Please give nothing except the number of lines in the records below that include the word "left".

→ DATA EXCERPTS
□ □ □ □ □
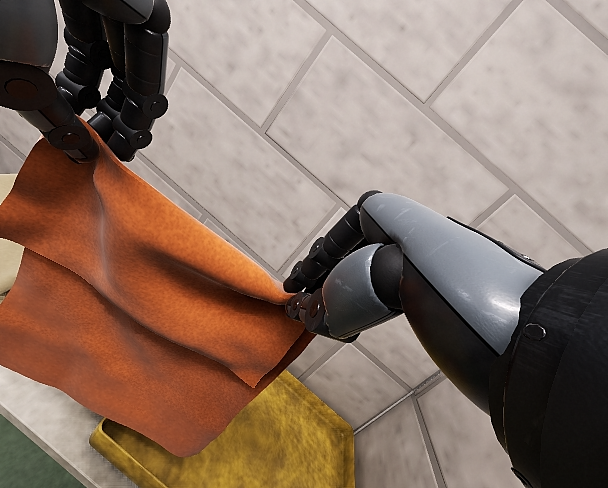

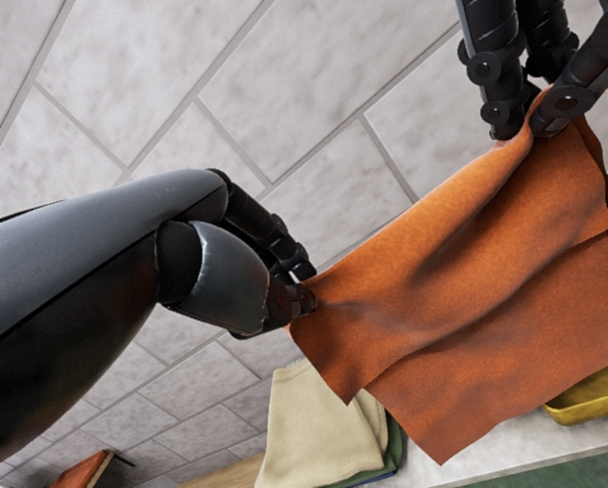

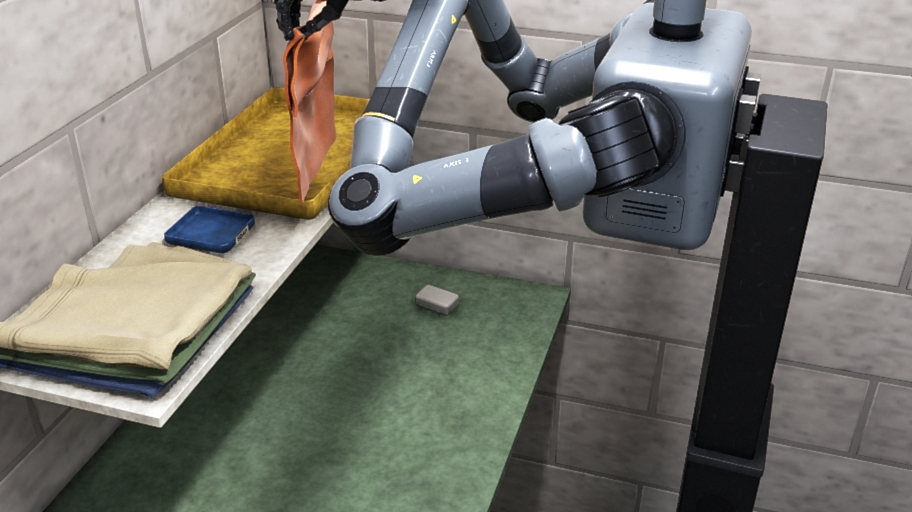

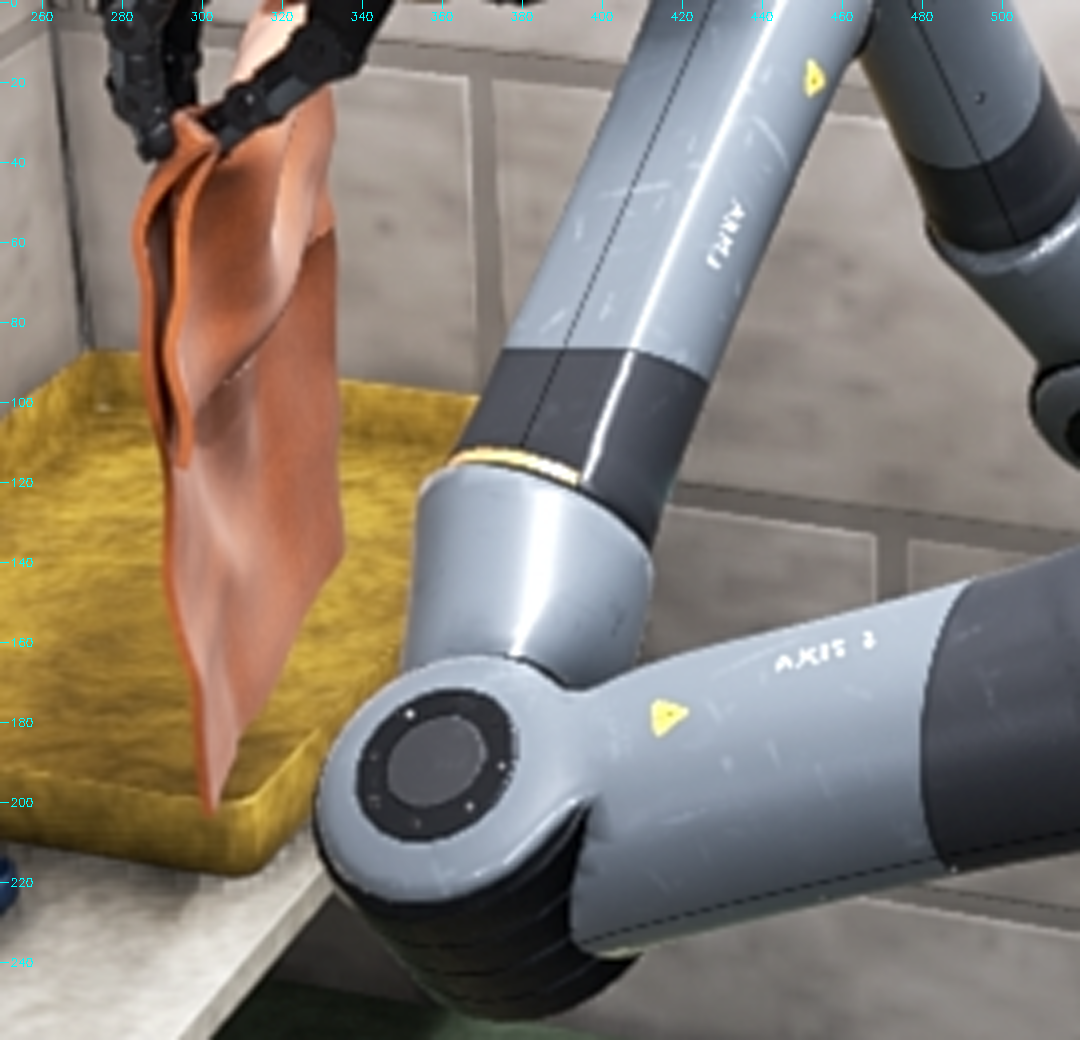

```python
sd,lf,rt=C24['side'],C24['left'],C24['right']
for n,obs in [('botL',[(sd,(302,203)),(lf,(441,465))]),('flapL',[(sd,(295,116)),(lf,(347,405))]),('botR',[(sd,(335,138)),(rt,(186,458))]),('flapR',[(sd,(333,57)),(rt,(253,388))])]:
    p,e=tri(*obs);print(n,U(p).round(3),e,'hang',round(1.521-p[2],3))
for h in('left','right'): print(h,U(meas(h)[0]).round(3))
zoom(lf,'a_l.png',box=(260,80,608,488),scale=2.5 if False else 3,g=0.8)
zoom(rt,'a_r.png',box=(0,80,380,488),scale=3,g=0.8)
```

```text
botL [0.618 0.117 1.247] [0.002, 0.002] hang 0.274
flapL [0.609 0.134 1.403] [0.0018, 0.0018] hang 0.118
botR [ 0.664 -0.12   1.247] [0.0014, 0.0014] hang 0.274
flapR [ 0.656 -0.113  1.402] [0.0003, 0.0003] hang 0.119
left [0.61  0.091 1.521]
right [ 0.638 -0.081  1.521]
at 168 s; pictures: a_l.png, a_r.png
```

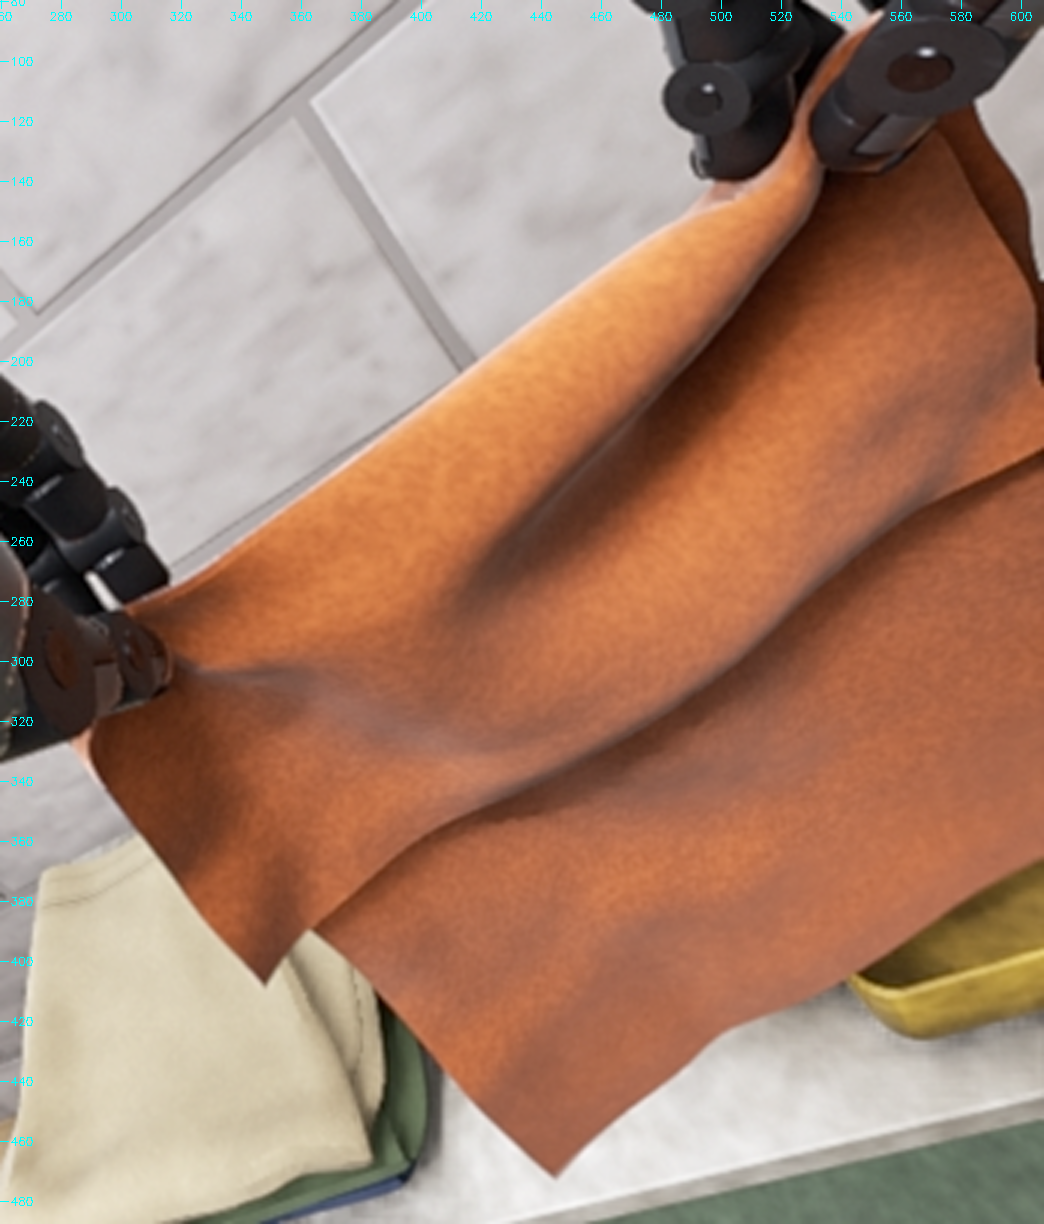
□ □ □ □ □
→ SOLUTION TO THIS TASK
3